We can hear that kind of stuff, but with this kind of perception, the perception of oneness, oneness of materiality, oneness of physical substance, becomes, impresses itself on the heart. Like, it's not just "Ooh, isn't that interesting?" It really impresses itself on the heart. It's a level of oneness that really starts to touch one's being. It's a mystical oneness, really. Even though we're talking about matter, we have that sense of the mystical -- not just connection, but oneness with all materiality, the whole earth, each other, bodies, trees, everything.

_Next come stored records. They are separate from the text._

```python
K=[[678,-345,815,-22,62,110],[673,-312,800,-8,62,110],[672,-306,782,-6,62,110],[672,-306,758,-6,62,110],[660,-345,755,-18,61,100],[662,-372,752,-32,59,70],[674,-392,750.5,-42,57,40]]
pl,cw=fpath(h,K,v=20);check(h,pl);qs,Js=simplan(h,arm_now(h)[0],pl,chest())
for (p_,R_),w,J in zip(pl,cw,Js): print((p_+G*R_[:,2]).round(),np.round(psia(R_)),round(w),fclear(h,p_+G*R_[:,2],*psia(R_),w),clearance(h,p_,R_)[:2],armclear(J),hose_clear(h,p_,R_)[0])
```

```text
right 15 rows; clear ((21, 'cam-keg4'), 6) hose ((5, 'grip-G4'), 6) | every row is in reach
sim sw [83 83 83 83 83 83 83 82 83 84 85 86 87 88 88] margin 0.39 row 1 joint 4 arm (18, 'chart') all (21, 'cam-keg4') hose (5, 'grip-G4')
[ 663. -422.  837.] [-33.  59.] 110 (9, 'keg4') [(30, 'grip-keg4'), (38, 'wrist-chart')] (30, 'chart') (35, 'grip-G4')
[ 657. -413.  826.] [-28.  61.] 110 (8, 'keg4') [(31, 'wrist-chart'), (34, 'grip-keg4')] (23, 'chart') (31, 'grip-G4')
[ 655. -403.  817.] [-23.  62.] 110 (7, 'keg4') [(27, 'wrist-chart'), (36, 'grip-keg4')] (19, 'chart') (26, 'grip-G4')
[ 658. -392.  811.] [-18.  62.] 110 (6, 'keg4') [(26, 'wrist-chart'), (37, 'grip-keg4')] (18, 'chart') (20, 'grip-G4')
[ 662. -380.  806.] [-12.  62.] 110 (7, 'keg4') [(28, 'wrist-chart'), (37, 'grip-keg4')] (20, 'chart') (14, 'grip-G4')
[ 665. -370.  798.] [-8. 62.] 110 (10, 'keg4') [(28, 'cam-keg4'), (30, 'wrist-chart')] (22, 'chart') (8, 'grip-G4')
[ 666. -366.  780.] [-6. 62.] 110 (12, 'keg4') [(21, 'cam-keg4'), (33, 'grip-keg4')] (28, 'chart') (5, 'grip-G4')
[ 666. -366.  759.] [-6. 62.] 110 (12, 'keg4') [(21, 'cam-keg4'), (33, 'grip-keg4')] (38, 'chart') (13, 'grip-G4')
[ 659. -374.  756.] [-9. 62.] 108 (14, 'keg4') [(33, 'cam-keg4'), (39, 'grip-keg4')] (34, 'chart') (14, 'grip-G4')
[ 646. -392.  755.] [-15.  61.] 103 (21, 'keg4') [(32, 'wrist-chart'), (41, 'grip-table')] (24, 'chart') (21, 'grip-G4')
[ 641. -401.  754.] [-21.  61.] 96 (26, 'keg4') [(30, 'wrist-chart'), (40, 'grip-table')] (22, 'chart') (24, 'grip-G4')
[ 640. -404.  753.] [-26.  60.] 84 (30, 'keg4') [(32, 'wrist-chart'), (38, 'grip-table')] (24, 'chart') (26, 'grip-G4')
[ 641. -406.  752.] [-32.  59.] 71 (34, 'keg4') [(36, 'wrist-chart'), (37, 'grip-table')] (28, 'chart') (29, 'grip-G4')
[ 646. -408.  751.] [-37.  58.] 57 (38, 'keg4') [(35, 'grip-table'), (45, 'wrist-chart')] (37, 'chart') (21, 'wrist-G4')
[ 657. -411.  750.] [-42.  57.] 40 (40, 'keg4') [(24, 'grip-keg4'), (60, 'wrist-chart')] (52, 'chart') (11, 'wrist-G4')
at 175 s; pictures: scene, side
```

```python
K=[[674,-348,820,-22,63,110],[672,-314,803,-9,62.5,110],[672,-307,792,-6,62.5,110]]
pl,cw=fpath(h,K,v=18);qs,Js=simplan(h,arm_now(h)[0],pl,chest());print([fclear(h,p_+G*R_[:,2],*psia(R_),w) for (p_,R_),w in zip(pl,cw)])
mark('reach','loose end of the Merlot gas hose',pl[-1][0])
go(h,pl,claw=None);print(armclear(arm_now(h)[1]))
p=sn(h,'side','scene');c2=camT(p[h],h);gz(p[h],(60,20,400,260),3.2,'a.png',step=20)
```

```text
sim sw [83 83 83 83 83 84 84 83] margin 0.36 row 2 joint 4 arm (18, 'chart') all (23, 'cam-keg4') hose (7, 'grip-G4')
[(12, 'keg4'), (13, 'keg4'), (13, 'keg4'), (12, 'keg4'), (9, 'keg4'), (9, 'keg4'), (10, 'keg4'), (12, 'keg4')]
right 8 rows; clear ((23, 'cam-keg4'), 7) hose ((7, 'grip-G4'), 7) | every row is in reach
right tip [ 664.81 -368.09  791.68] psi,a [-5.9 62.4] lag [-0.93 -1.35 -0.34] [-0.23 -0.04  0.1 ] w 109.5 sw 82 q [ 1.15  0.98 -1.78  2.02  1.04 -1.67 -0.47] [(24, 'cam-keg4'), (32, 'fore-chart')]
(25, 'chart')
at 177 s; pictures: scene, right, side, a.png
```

Now, there are (I don't know how many) suttas that mention the realm of infinite space. Most of them just say just that little bit, what I read to you at the beginning that the Buddha said, which is really two or three lines. There's another one, a sutta. I was a big fan of this sutta for a while when I was exploring the relationship of insight and jhāna practice. And it's a sutta in the Majjhima Nikāya, and it's called something like Ways to the Imperturbable or Conducive to the Imperturbable: Āneñjasappāya Sutta.[8] So again, we're going back to what we were talking about yesterday: insight ways of looking that open up a particular jhāna. Here, it's not so much that the insight way of looking that one employs or engages or practises is "Space is infinite." It's rather that, what the Buddha teaches, that "All sensuality and all sense perceptions," he says -- he gives three options, but it's really the third one that we're interested in. He says:
(1) "They're all dukkha. All sensuality and all sense perceptions are dukkha."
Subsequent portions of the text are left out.